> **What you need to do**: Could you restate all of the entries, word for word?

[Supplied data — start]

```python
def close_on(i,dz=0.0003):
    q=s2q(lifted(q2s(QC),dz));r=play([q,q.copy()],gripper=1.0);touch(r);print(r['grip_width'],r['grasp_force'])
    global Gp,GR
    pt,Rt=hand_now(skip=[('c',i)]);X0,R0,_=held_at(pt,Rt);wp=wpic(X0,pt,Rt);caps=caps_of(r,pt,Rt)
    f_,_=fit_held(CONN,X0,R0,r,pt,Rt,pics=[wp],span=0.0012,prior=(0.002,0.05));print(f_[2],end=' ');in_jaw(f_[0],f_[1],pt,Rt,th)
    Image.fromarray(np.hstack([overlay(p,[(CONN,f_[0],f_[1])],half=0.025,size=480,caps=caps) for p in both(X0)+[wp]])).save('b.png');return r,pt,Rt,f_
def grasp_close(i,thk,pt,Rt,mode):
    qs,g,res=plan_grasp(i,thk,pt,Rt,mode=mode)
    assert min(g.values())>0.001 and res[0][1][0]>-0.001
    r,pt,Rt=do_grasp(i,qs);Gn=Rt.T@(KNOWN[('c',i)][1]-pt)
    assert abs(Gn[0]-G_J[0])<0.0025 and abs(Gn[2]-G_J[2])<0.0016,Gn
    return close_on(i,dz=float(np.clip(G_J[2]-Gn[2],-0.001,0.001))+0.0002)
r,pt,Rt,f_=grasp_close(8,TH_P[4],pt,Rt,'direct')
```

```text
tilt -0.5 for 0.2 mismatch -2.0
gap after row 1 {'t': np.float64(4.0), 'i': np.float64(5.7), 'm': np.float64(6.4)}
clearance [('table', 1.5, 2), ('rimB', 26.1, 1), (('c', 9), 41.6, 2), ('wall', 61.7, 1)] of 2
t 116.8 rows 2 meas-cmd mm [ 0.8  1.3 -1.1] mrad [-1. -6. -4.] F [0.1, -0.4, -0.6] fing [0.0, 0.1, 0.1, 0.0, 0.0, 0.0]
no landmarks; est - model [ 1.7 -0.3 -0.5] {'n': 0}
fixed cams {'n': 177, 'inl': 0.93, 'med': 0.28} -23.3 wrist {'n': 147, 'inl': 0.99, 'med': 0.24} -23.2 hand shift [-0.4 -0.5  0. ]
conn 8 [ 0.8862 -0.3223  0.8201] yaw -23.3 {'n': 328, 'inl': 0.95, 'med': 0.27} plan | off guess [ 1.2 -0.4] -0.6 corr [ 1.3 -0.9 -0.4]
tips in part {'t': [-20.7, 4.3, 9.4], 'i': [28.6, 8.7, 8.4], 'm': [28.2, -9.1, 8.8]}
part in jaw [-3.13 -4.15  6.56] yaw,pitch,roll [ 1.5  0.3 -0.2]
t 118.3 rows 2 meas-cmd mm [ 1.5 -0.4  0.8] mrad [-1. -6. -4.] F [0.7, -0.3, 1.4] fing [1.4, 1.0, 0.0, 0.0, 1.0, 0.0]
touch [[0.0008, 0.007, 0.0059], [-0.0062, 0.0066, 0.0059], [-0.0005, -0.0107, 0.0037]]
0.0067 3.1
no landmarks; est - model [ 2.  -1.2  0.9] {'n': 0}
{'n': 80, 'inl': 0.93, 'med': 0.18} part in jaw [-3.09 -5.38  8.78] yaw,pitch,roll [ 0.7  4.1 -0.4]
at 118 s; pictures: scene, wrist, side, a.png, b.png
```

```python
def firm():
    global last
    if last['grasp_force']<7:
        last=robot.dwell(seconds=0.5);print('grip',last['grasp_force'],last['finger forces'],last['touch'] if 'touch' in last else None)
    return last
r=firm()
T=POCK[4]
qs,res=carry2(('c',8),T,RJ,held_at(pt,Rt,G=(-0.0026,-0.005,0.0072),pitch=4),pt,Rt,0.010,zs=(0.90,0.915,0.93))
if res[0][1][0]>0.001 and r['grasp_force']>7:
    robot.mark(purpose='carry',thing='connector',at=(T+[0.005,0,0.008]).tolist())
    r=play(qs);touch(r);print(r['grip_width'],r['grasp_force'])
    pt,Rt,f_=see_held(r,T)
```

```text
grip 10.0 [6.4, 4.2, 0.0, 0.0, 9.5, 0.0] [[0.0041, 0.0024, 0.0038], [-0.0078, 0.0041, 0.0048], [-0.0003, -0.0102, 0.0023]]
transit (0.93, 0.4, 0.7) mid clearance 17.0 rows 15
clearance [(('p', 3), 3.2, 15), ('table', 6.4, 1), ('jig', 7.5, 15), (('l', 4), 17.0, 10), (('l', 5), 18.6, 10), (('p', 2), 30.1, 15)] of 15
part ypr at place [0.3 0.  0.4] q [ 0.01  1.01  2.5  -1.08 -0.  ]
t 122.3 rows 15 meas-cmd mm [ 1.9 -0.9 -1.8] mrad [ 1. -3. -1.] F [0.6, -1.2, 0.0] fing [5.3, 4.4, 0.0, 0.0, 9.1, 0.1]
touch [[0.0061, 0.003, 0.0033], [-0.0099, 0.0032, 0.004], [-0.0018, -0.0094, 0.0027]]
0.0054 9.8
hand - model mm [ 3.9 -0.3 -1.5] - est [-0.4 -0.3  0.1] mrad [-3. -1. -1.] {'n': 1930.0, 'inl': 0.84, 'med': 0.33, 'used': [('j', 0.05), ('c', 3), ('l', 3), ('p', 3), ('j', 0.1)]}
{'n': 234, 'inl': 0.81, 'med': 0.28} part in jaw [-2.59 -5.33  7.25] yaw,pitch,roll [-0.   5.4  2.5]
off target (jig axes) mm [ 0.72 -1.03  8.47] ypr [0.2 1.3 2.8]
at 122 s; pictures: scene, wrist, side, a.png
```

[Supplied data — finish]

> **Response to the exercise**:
```python
def close_on(i,dz=0.0003):
    q=s2q(lifted(q2s(QC),dz));r=play([q,q.copy()],gripper=1.0);touch(r);print(r['grip_width'],r['grasp_force'])
    global Gp,GR
    pt,Rt=hand_now(skip=[('c',i)]);X0,R0,_=held_at(pt,Rt);wp=wpic(X0,pt,Rt);caps=caps_of(r,pt,Rt)
    f_,_=fit_held(CONN,X0,R0,r,pt,Rt,pics=[wp],span=0.0012,prior=(0.002,0.05));print(f_[2],end=' ');in_jaw(f_[0],f_[1],pt,Rt,th)
    Image.fromarray(np.hstack([overlay(p,[(CONN,f_[0],f_[1])],half=0.025,size=480,caps=caps) for p in both(X0)+[wp]])).save('b.png');return r,pt,Rt,f_
def grasp_close(i,thk,pt,Rt,mode):
    qs,g,res=plan_grasp(i,thk,pt,Rt,mode=mode)
    assert min(g.values())>0.001 and res[0][1][0]>-0.001
    r,pt,Rt=do_grasp(i,qs);Gn=Rt.T@(KNOWN[('c',i)][1]-pt)
    assert abs(Gn[0]-G_J[0])<0.0025 and abs(Gn[2]-G_J[2])<0.0016,Gn
    return close_on(i,dz=float(np.clip(G_J[2]-Gn[2],-0.001,0.001))+0.0002)
r,pt,Rt,f_=grasp_close(8,TH_P[4],pt,Rt,'direct')
```

```text
tilt -0.5 for 0.2 mismatch -2.0
gap after row 1 {'t': np.float64(4.0), 'i': np.float64(5.7), 'm': np.float64(6.4)}
clearance [('table', 1.5, 2), ('rimB', 26.1, 1), (('c', 9), 41.6, 2), ('wall', 61.7, 1)] of 2
t 116.8 rows 2 meas-cmd mm [ 0.8  1.3 -1.1] mrad [-1. -6. -4.] F [0.1, -0.4, -0.6] fing [0.0, 0.1, 0.1, 0.0, 0.0, 0.0]
no landmarks; est - model [ 1.7 -0.3 -0.5] {'n': 0}
fixed cams {'n': 177, 'inl': 0.93, 'med': 0.28} -23.3 wrist {'n': 147, 'inl': 0.99, 'med': 0.24} -23.2 hand shift [-0.4 -0.5  0. ]
conn 8 [ 0.8862 -0.3223  0.8201] yaw -23.3 {'n': 328, 'inl': 0.95, 'med': 0.27} plan | off guess [ 1.2 -0.4] -0.6 corr [ 1.3 -0.9 -0.4]
tips in part {'t': [-20.7, 4.3, 9.4], 'i': [28.6, 8.7, 8.4], 'm': [28.2, -9.1, 8.8]}
part in jaw [-3.13 -4.15  6.56] yaw,pitch,roll [ 1.5  0.3 -0.2]
t 118.3 rows 2 meas-cmd mm [ 1.5 -0.4  0.8] mrad [-1. -6. -4.] F [0.7, -0.3, 1.4] fing [1.4, 1.0, 0.0, 0.0, 1.0, 0.0]
touch [[0.0008, 0.007, 0.0059], [-0.0062, 0.0066, 0.0059], [-0.0005, -0.0107, 0.0037]]
0.0067 3.1
no landmarks; est - model [ 2.  -1.2  0.9] {'n': 0}
{'n': 80, 'inl': 0.93, 'med': 0.18} part in jaw [-3.09 -5.38  8.78] yaw,pitch,roll [ 0.7  4.1 -0.4]
at 118 s; pictures: scene, wrist, side, a.png, b.png
```

```python
def firm():
    global last
    if last['grasp_force']<7:
        last=robot.dwell(seconds=0.5);print('grip',last['grasp_force'],last['finger forces'],last['touch'] if 'touch' in last else None)
    return last
r=firm()
T=POCK[4]
qs,res=carry2(('c',8),T,RJ,held_at(pt,Rt,G=(-0.0026,-0.005,0.0072),pitch=4),pt,Rt,0.010,zs=(0.90,0.915,0.93))
if res[0][1][0]>0.001 and r['grasp_force']>7:
    robot.mark(purpose='carry',thing='connector',at=(T+[0.005,0,0.008]).tolist())
    r=play(qs);touch(r);print(r['grip_width'],r['grasp_force'])
    pt,Rt,f_=see_held(r,T)
```

```text
grip 10.0 [6.4, 4.2, 0.0, 0.0, 9.5, 0.0] [[0.0041, 0.0024, 0.0038], [-0.0078, 0.0041, 0.0048], [-0.0003, -0.0102, 0.0023]]
transit (0.93, 0.4, 0.7) mid clearance 17.0 rows 15
clearance [(('p', 3), 3.2, 15), ('table', 6.4, 1), ('jig', 7.5, 15), (('l', 4), 17.0, 10), (('l', 5), 18.6, 10), (('p', 2), 30.1, 15)] of 15
part ypr at place [0.3 0.  0.4] q [ 0.01  1.01  2.5  -1.08 -0.  ]
t 122.3 rows 15 meas-cmd mm [ 1.9 -0.9 -1.8] mrad [ 1. -3. -1.] F [0.6, -1.2, 0.0] fing [5.3, 4.4, 0.0, 0.0, 9.1, 0.1]
touch [[0.0061, 0.003, 0.0033], [-0.0099, 0.0032, 0.004], [-0.0018, -0.0094, 0.0027]]
0.0054 9.8
hand - model mm [ 3.9 -0.3 -1.5] - est [-0.4 -0.3  0.1] mrad [-3. -1. -1.] {'n': 1930.0, 'inl': 0.84, 'med': 0.33, 'used': [('j', 0.05), ('c', 3), ('l', 3), ('p', 3), ('j', 0.1)]}
{'n': 234, 'inl': 0.81, 'med': 0.28} part in jaw [-2.59 -5.33  7.25] yaw,pitch,roll [-0.   5.4  2.5]
off target (jig axes) mm [ 0.72 -1.03  8.47] ypr [0.2 1.3 2.8]
at 122 s; pictures: scene, wrist, side, a.png
```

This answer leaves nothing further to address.